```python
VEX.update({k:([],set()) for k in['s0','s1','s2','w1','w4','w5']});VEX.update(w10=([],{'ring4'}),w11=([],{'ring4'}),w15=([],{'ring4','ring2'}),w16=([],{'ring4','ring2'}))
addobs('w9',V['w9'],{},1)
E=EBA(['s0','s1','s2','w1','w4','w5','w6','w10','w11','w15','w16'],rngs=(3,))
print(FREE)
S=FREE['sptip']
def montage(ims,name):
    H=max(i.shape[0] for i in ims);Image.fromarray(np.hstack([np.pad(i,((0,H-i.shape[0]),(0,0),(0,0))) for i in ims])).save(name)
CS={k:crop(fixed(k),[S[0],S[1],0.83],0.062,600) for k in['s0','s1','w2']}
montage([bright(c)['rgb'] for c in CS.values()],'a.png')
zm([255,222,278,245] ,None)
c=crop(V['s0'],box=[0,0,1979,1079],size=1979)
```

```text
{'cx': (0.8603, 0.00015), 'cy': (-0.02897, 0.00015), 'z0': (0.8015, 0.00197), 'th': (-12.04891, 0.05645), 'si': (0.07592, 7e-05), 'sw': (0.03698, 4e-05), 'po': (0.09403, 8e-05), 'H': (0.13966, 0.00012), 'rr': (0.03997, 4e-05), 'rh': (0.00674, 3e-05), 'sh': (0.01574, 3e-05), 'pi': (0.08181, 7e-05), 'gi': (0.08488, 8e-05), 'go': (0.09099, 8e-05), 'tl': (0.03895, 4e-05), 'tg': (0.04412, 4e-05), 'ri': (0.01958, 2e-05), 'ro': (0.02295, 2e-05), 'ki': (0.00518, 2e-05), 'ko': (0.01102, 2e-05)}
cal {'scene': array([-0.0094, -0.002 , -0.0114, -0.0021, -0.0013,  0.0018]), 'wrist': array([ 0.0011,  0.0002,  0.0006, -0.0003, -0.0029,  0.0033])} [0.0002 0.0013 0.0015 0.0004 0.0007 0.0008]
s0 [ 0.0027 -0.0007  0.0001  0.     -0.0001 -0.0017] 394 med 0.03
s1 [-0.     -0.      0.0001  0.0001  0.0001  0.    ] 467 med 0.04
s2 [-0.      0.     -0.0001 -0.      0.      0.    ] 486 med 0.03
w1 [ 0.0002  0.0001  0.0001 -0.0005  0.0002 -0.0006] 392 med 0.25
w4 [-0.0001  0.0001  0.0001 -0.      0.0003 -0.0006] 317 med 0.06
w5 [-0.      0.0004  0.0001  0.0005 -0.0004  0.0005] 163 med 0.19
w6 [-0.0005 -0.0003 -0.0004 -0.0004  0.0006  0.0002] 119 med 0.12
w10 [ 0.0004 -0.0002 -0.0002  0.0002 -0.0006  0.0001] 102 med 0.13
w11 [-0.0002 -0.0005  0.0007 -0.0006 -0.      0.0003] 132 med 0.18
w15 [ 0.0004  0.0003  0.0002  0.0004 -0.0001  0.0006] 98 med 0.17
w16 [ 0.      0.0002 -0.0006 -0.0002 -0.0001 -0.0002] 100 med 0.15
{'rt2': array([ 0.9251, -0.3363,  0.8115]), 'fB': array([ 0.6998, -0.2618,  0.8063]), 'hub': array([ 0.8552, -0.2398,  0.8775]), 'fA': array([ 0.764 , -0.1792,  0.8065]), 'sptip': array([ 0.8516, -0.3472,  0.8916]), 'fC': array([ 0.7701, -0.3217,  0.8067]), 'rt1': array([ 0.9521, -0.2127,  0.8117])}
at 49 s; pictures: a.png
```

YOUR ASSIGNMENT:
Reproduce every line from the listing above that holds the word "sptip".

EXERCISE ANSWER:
S=FREE['sptip']
{'rt2': array([ 0.9251, -0.3363,  0.8115]), 'fB': array([ 0.6998, -0.2618,  0.8063]), 'hub': array([ 0.8552, -0.2398,  0.8775]), 'fA': array([ 0.764 , -0.1792,  0.8065]), 'sptip': array([ 0.8516, -0.3472,  0.8916]), 'fC': array([ 0.7701, -0.3217,  0.8067]), 'rt1': array([ 0.9521, -0.2127,  0.8117])}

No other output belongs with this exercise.